Climates of the Past

Our climate has been constantly changing since Earth began, with periods of global warming and global cooling long before human beings and their activities began. Modern weather measurements go back only 100 to 150 years. So how do we know what Earth and its climate were like in prehistoric times?

Some clues come from Earth itself. Natural recorders of climate variations are called proxies; they include ocean and lake sediments, ice cores, fossils, tree rings, and corals. Through proxies, scientists can deduce long-term regional temperature trends as well as changes in the atmosphere's chemical makeup. For example:

  • Tree rings show what climate factors shaped each year of a tree’s life.
  • Bubbles trapped inside ice fields hold air from many thousands of years ago.
  • Tiny ocean creatures called foraminifera reflect the state of temperatures and nutrients.
  • Shells and other debris deposited in layers of sediment on the bottom of lakes and oceans can be analyzed to provide insights into past climate, year by year.

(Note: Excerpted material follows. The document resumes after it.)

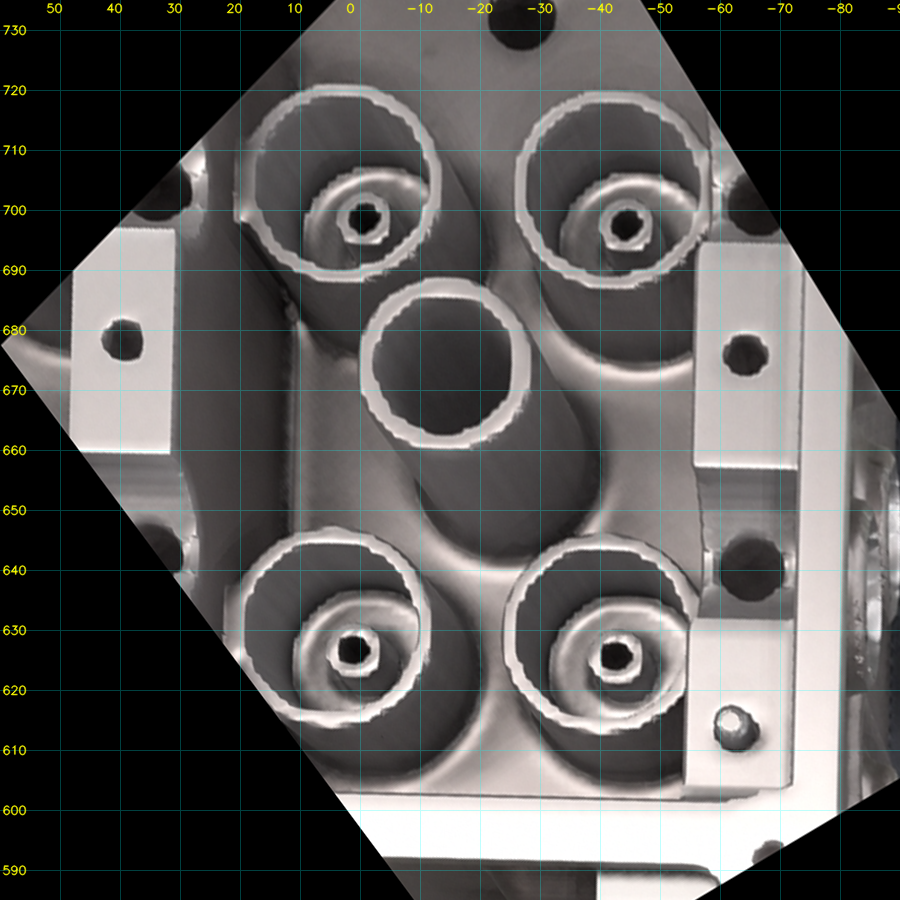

We also know that the orbits of the Sun and Earth undergo a variety of cyclic shifts over thousands and millions of years. Tiny changes in the tilt of Earth and the asymmetry of its path around the Sun can make a big difference to regional climate—sometimes enough to trigger an ice age.

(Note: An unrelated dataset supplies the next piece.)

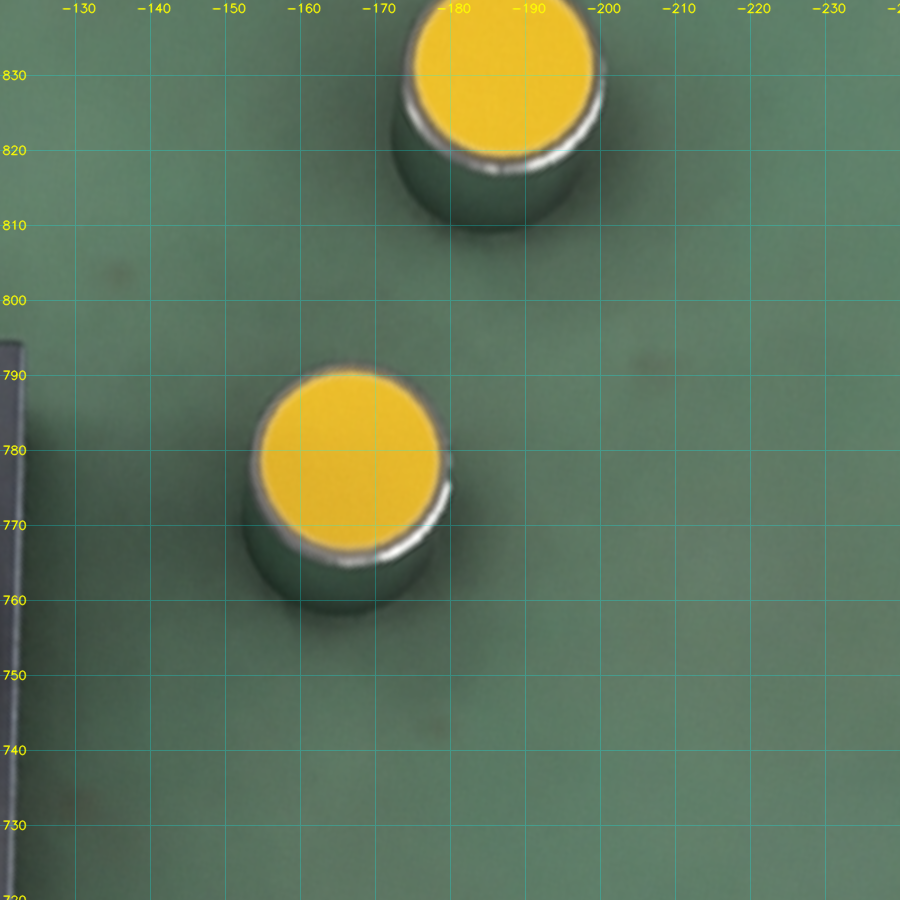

A thousand years of climate

With these clues in hand, NCAR scientists peer into our climate history using numerical models run on large supercomputers. These complex, sophisticated software packages can trace the flow of climate over hundreds and even thousands of years. They rely on our basic understanding of atmospheric physics and chemistry, as well as the clues gathered from Earth itself.

Paleoclimate models can look even further back, reproducing slices of atmospheric time from millions of years ago. One NCAR study of the climate 251 million years ago lends support to the notion that a sudden increase in carbon dioxide helped trigger the greatest mass extinction in Earth’s history.

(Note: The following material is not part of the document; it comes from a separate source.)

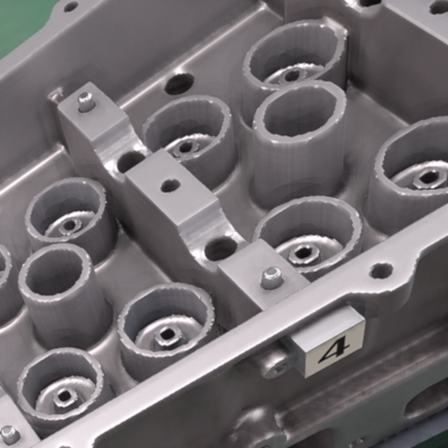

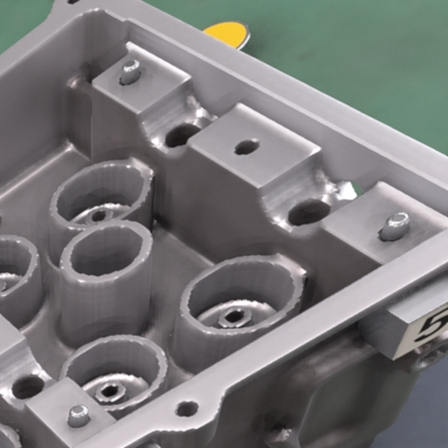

Scientific and public debate has swirled around overall portraits of temperature increase like the one shown here. These are often dubbed "hockey stick" graphs because of the sharp rise on the right-hand side. Recent research at NCAR and elsewhere has bolstered the case for this representation of a dramatic temperature increase over the last century.

Critics have questioned the statistical methods used to convert temperature proxies into global averages for the period prior to the late 1800s (when modern observations began). A number of recent studies have re-examined the methods used and suggested adjustments. Yet the basic message of the hockey stick remains valid, as a panel of the National Academy of Sciences found in a 2006 report. That panel concluded that the warming trend since 1900, and especially since the 1970s, is highly unusual and perhaps unprecedented in the last millennium.

Research groups at NCAR and other centers use data from climate proxies like tree rings and air bubbles trapped in ice cores to reconstruct the ups and downs in global average temperature. Research groups at NCAR and other centers use data from climate proxies like tree rings and air bubbles trapped in ice cores to reconstruct the ups and downs in global average temperature. This graphic from a 2006 report by a panel of the National Academy of Sciences shows seven different reconstructions of the past 1100 years of climate, from 900 to 2000. Each of these studies used different methods and a different set of proxies collected from a different part of the Northern Hemisphere.

The black line starting in the late 1800s shows actual temperature measurements, known as the instrumental record. All the other colors show reconstructions based on individual proxies (such as tree rings or ice cores from different ice caps), or on combinations of proxies. The multiproxy studies take advantage of the strengths of the separate proxies while minimizing the influence of limitations associated with the individual records.

The gray background gives a qualitative idea of how uncertainty increases further back in time. The darker the background, the greater the uncertainty regarding the temperature signal emerging from a reduced number of samples.

Temperatures by the mid-20th century were at or above the levels seen during the "Medieval Warm Period," near the start of the graph in 1000 C.E. Since the 1970s, the global average has risen more than 0.4°C (0.7°F). (Image courtesy National Research Council, National Academy of Sciences.)